His appearance, in a peaked cap and uniform, seems rather odd; an
officer without a crew. But there is something slightly odder about
the vast distance between my jolly boat and his lofty position, which I
can't immediately put my finger on.





Then I have it - his 750ft-long merchant vessel is standing absurdly
high in the water. The low waves don't even bother the lowest mark on
its Plimsoll line. It's the same with all the ships parked here, and
there are a lot of them. Close to 500. An armada of freighters with no
cargo, no crew, and without a destination between them.






Simon Parry among the ships in southern Malaysia
My ramshackle wooden fishing boat has floated perilously close to this
giant sheet of steel. But the face is clearly more scared of me than I
am of him. He shoos me away and scurries back into the vastness of his
ship. His footsteps leave an echo behind them.

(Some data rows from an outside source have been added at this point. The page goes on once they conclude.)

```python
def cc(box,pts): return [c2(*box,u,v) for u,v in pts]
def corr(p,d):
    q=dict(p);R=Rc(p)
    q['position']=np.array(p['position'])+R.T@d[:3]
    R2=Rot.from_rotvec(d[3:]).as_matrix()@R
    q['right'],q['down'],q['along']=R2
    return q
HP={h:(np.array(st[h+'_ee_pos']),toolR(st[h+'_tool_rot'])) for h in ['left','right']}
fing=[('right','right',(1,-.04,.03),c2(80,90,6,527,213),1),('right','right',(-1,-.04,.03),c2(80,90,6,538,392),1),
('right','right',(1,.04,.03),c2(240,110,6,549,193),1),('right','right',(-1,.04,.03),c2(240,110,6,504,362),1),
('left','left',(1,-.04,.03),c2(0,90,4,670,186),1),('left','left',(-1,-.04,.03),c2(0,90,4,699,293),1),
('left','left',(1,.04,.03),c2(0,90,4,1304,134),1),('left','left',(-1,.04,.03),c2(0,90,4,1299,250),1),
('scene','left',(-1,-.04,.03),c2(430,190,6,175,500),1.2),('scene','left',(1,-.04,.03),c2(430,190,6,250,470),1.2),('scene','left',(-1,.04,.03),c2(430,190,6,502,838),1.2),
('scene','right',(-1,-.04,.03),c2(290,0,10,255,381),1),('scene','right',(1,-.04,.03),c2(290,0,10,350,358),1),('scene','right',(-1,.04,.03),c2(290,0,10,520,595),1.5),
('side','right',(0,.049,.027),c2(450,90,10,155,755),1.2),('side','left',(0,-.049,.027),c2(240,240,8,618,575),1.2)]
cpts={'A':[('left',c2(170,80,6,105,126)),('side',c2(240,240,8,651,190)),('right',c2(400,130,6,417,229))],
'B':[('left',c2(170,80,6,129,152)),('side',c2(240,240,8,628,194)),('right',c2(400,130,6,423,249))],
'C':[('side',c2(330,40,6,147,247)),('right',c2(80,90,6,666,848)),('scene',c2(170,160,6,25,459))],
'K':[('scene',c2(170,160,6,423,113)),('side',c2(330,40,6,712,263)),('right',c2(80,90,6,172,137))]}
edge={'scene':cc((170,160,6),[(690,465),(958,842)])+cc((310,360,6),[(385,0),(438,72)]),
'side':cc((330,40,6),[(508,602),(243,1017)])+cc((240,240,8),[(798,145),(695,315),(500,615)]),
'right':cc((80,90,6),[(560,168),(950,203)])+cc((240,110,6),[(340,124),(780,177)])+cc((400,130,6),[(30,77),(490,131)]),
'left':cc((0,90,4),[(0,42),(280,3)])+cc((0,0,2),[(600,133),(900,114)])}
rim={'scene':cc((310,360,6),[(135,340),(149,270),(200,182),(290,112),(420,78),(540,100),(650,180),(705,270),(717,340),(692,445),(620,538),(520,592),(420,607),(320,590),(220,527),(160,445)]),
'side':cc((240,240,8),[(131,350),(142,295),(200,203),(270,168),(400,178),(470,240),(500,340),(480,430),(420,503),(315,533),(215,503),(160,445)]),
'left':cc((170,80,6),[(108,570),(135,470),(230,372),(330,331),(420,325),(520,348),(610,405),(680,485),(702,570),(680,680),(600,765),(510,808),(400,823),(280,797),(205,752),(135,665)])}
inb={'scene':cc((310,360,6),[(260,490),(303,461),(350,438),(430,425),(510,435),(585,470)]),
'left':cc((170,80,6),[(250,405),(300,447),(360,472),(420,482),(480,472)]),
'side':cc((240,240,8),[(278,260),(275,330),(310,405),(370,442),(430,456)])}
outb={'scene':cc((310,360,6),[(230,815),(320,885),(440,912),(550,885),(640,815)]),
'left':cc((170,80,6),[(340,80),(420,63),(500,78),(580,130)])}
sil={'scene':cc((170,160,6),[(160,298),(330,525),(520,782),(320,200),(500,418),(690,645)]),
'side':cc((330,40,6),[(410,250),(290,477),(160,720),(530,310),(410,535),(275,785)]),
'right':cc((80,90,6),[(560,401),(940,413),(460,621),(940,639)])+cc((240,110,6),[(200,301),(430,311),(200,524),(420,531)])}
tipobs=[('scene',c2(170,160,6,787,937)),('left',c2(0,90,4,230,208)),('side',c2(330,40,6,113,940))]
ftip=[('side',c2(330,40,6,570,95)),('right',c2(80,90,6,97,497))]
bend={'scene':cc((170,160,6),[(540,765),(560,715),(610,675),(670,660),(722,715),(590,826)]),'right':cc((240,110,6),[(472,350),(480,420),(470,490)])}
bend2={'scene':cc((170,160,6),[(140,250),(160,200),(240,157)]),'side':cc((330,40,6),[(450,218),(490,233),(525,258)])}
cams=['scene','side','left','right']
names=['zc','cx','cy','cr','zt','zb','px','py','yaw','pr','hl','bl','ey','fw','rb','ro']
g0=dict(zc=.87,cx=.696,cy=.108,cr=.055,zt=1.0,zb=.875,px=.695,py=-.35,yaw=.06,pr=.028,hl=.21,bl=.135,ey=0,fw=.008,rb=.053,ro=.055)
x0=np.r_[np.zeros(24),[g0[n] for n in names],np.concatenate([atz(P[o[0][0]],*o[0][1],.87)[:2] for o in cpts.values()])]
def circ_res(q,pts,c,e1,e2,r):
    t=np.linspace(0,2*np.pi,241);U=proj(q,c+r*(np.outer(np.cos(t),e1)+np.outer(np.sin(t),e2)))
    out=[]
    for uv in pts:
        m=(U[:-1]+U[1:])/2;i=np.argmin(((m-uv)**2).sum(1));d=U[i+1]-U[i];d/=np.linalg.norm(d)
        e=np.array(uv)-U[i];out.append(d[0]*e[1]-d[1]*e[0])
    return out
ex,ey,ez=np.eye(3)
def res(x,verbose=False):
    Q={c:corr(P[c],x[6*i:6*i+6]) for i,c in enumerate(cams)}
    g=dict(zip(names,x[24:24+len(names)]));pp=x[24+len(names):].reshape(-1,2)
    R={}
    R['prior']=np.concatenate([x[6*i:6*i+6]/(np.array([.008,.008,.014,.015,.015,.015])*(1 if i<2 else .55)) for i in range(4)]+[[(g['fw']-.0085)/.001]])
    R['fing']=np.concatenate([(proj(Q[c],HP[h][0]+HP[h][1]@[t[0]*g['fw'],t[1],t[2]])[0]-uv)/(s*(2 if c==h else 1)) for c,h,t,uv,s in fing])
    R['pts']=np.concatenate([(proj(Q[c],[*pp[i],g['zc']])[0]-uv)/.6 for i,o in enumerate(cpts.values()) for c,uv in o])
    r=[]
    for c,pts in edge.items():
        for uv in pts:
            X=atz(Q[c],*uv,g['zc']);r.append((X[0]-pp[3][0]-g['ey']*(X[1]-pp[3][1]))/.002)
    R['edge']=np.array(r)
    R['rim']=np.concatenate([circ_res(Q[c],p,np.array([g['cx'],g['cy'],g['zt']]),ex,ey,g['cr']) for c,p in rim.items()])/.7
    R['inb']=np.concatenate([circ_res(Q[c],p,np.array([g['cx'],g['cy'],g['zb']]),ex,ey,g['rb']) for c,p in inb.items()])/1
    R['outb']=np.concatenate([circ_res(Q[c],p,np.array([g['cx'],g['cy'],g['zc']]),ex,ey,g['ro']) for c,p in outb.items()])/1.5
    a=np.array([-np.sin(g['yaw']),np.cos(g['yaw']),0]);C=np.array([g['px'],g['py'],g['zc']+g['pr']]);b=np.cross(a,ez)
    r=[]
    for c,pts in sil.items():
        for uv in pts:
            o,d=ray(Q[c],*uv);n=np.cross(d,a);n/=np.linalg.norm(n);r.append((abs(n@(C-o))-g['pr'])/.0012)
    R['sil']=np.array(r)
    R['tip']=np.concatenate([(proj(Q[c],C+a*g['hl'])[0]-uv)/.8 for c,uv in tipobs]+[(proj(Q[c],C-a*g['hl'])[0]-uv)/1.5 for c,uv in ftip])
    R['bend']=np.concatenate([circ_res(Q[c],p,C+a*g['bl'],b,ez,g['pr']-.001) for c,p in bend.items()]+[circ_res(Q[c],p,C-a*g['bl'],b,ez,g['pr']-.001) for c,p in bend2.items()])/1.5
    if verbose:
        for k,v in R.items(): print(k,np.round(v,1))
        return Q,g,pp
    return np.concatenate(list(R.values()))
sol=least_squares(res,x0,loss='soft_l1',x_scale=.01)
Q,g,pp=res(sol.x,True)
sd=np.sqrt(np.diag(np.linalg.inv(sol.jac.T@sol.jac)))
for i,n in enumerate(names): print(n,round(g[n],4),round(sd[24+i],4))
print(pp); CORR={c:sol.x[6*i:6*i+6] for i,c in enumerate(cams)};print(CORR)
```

Navigating a precarious course around the hull of this
Panama-registered hulk, I reach its bow and notice something else
extraordinary. It is tied side by side to a container ship of almost
the same size. The mighty sister ship sits empty, high in the water
again, with apparently only the sailor and a few lengths of rope for
company.





Nearby, as we meander in searing midday heat and dripping humidity
between the hulls of the silent armada, a young European officer peers
at us from the bridge of an oil tanker owned by the world's biggest
container shipping line, Maersk. We circle and ask to go on board, but
are waved away by two Indian crewmen who appear to be the only other
people on the ship.





'They are telling us to go away,' the boat driver explains. 'No one is
supposed to be here. They are very frightened of pirates.'





Here, on a sleepy stretch of shoreline at the far end of Asia, is
surely the biggest and most secretive gathering of ships in maritime
history. Their numbers are equivalent to the entire British and
American navies combined; their tonnage is far greater. Container
ships, bulk carriers, oil tankers - all should be steaming fully laden
between China, Britain, Europe and the US, stocking camera shops, PC
Worlds and Argos depots ahead of the retail pandemonium of 2009. But
their water has been stolen.





They are a powerful and tangible representation of the hurricanes that
have been wrought by the global economic crisis; an iron curtain drawn
along the coastline of the southern edge of Malaysia's rural Johor
state, 50 miles east of Singapore harbour.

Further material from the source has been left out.